The explosive growth of student loan debt is troubling for a variety of obvious and not so obvious reasons. More needed attention is being drawn to higher education and questions are being sharply directed at the way college education is financed. The bubble in higher education has similar parallels to the bubble experienced in housing. Owning a home is a good thing and has been part of our national identity for close to a century. Yet during the mania very few questioned the method of financing this otherwise solid financial investment. It all depends on how you finance the purchase. The same dilemma is occurring with pursuing a college degree. Very few will argue that going to college is a bad idea. Knowledge is power as we all know. Yet is it necessary to go to a school just because they added a $10 million Olympic sized pool? The additional bells and whistles are similar to the peak bubble days in California where sellers tried to convince buyers that the new whirlpool and granite counter tops added tens of thousands of dollars in value. Value by what standard? Most of the mania was fueled by easy access to debt greased by Wall Street and backed by the government. The fact that we are approaching $1 trillion in student loan debt is staggering.

The chart of the student loan bubble

sallie mae loans

Source: Federal Reserve

The Federal Reserve now publishes a small snapshot of student loan debt encompassing debt covered by the Federal Government and Sallie Mae. The above chart should cause anyone to pause and consider what is happening. You can even run a quick measure to see where things stand today:

1990 GDP: $5.7 trillion

2000 GDP: $9.9 trillion

2009 GDP: $14.1 trillion

Now we can measure this against the student debt portion provided by the Federal Reserve data:

Fed/Sallie Mae student loan debt data:

1990: $19 billion (0.33 percent of GDP)

2000: $84 billion (0.84 percent of GDP)

2011: $355 billion (2.5 percent of GDP)

Now keep in mind that we are only looking at the small fraction of loans covered by the above data. As stated before total student loan debt including debt from private banks is closer to $1 trillion which is over 7 percent of GDP. College tuition and fees are certainly outstripping inflation by many measures. What is troubling about this trend is that it is being financed by debt backed by the government. Banks are willing to loan money knowing the government is on the hook if students fail.

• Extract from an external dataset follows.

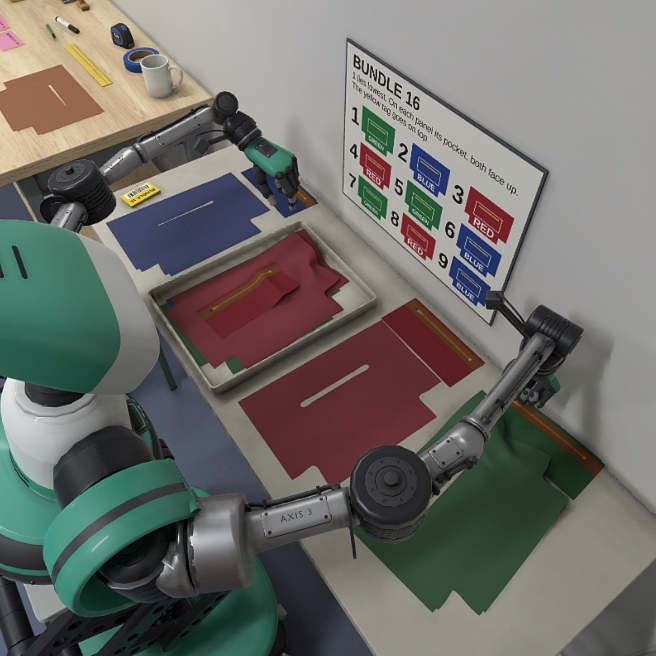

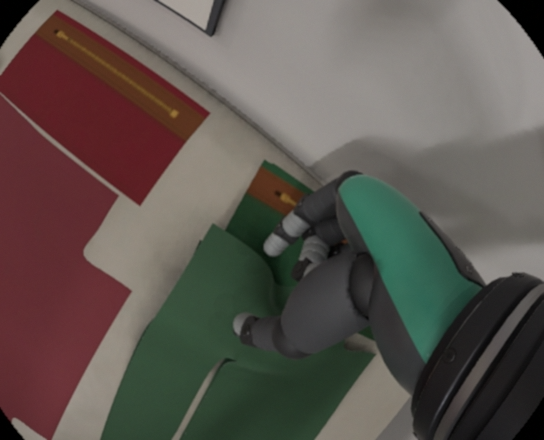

The spin is also disturbing. The evaporation of blue collar industries does make college a more important tool for future economic success if one wishes to enter the middle class (i.e., purchase a home and save a bit of money to avoid eating off the dollar menu every day).

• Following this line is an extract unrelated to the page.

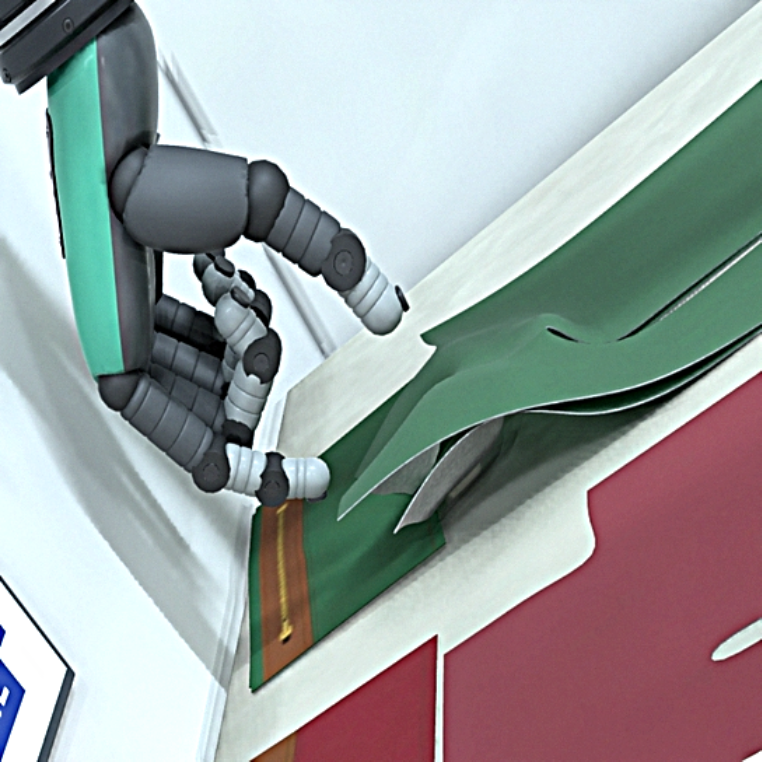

Just like in housing, every home benefitted during the housing bubble. A large portion of the money is being funneled to for-profit colleges. The Government Accountability Office put out a report showing the costs of various programs at different schools:

for profit colleges

Source: GAO

Now look at the difference here. Take web page design. At a public college this should cost you $2,000. A reasonable amount of money. Yet the for-profit college is charging over $20,000! These institutions are nothing more than the Real Colleges of Genius that gouge students through deceptive loan practices and guess what? You remember that earlier chart showing the explosion of student loan debt owned by the government or Sallie Mae? A big player in that is coming from the for profits.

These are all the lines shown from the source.